The fourth false dualism is between the IMF and the South African authorities. It simply is not there except around the edges. The IMF applauds the newly formulated National Development Plan even though its economic chapter has been thoroughly discredited in the process, hopefully, of being revised if not discarded (not so much Hamlet without the Prince as absence of the whole Royal Court). And the differences between the IMF and the South African Treasury are so slim it would be hard to get a Zimbabwean dollar between them. At most, not least to manage internal dissent, the government merely wants to be a little slower in handling “labour market restructuring”, i.e. in attacking the labour movement, and to be a little more tempered and flexible around fiscal austerity. Indeed, in the IMF’s own report, the government does stand up boldly in its reported response with the nothing statement, “The South African authorities are willing to consider any policy advice regarding the accumulation and management of reserves, provided that the potential benefits and costs are robustly established.” SO HEAR THIS. SEEK TO STOP ILLEGAL CAPITAL FLIGHT, NOT LEAST BY ROBUSTLY INVESTIGATING ITS NEGATIVE BENEFITS AND HUGE COSTS ACROSS THE PAST, PRESENT AND FUTURE, AND PENALISE THOSE WHO HAVE COMMITTED THIS ECONOMIC CRIME RATHER THAN OFFERING AN AMNESTY FOR 10% REPAYMENT WHICH NONE WILL DO AS YOU CONTINUE OBSESSIVELY TO PURSUE REMOVAL OF CAPITAL CONTROLS.

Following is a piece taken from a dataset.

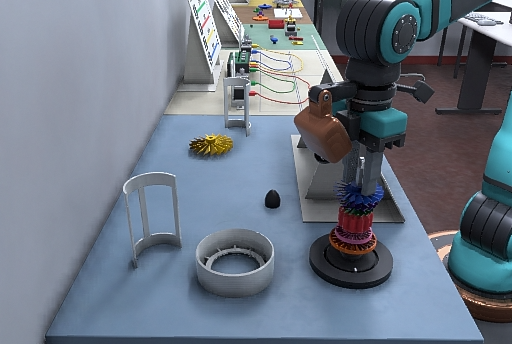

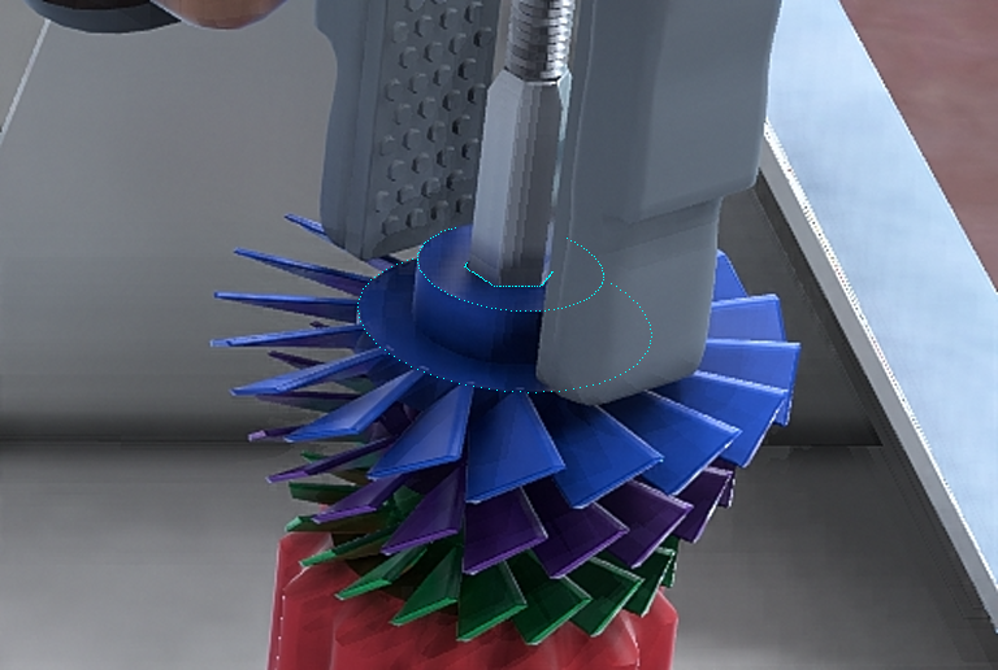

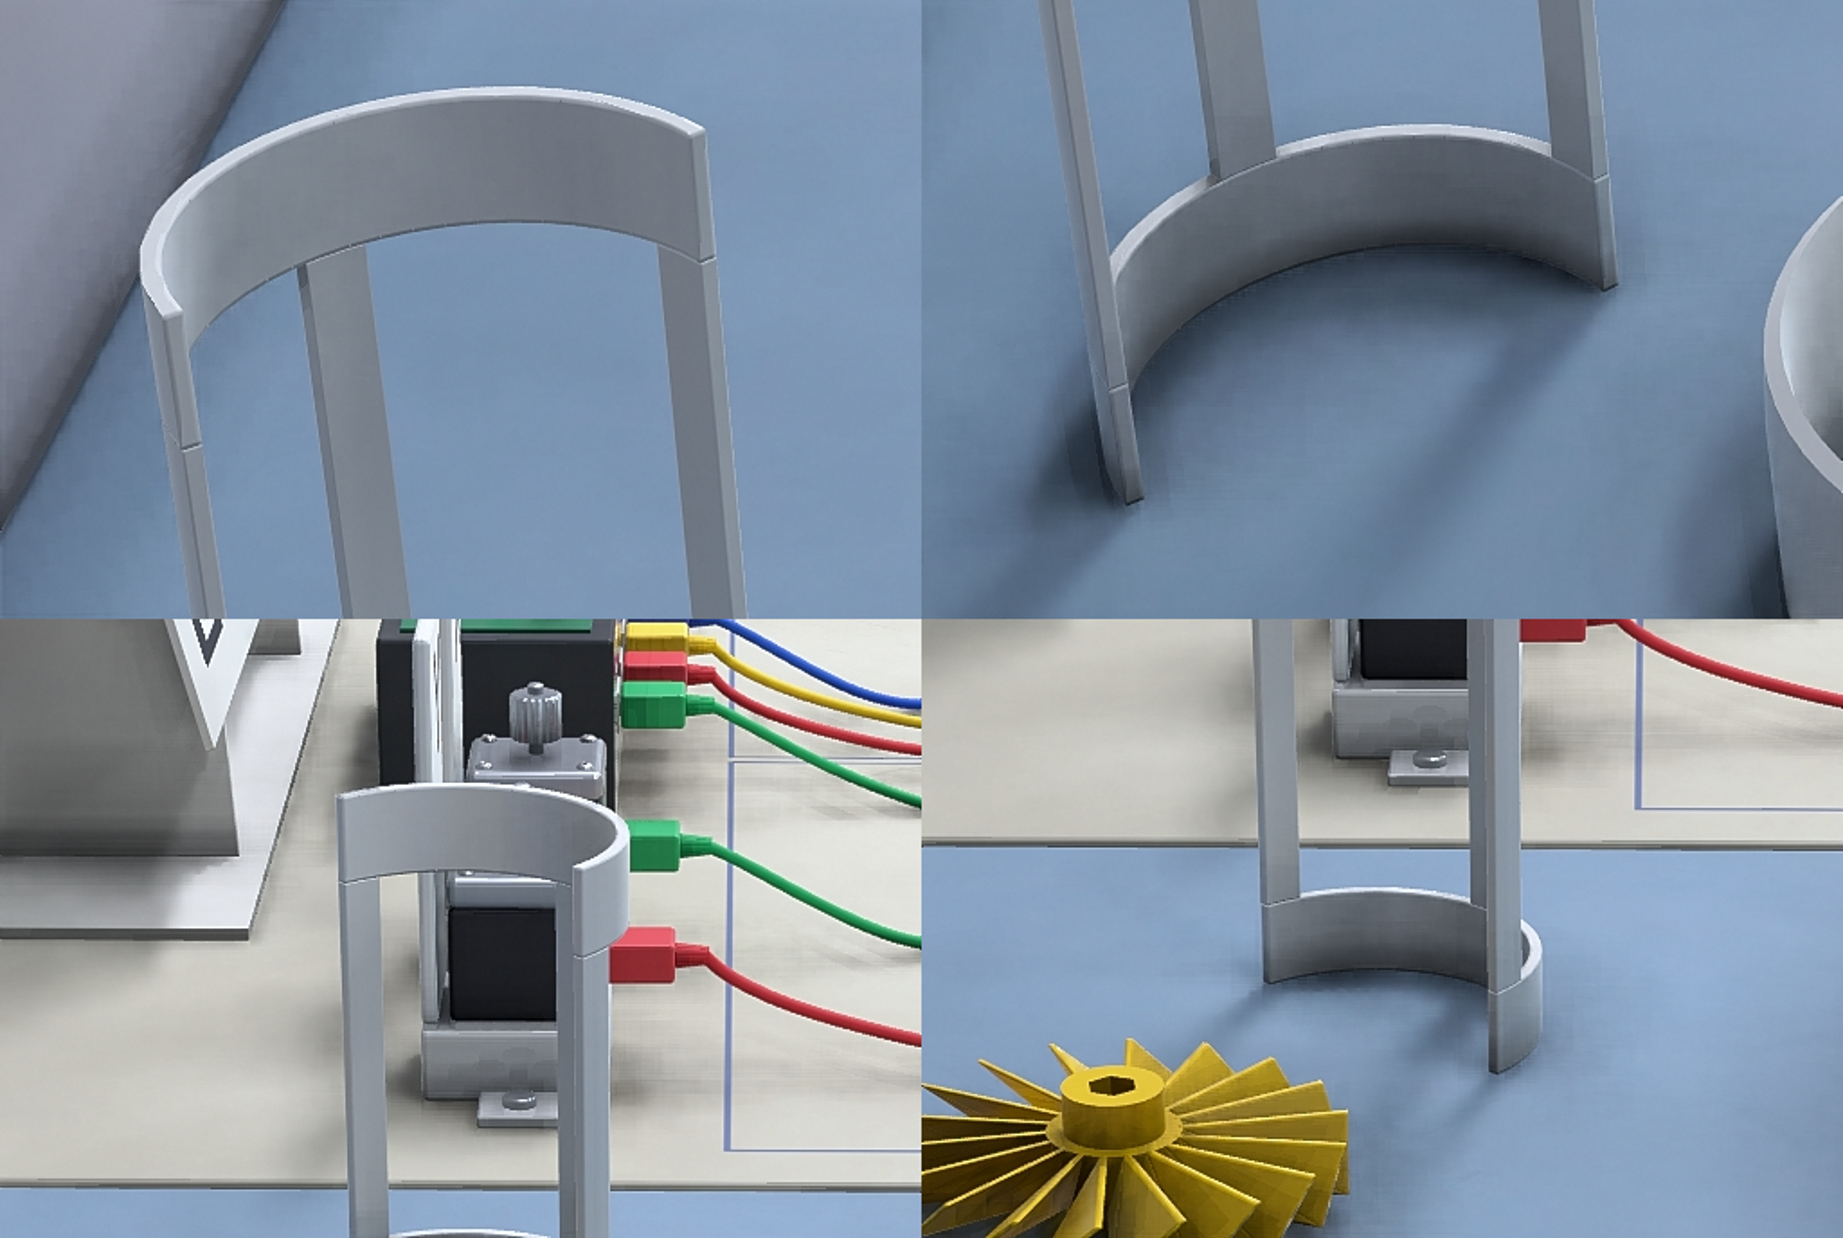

What are the alternatives? Very roughly, in a historical perspective, whether by means of individual firm, sector, national economy or beyond, two different macroeconomic trajectories at opposite extremes can be identified, dubbed the four highs in contrast to the four lows. And this is how we must envision the macroeconomy. For high employment, productivity, investment and wages tend to accompany one another as do their low counterparts. The challenge is how to sustain a four high economy or how to attain it from one of four lows, or at least for the majority of the population as opposed to running the economy for the continuing or new elites that have been disproportionately rewarded in South Africa. Almost without exception, if we examine how South African economic and social restructuring is proceeding, we find that each and every element is more conducive to four lows rather than four highs, and that these separate elements interact to consolidate such an outcome. Both the IMF and government, as its partner in crime, are targeting four lows. It’s time for a change, and it ain’t going to come from the IMF.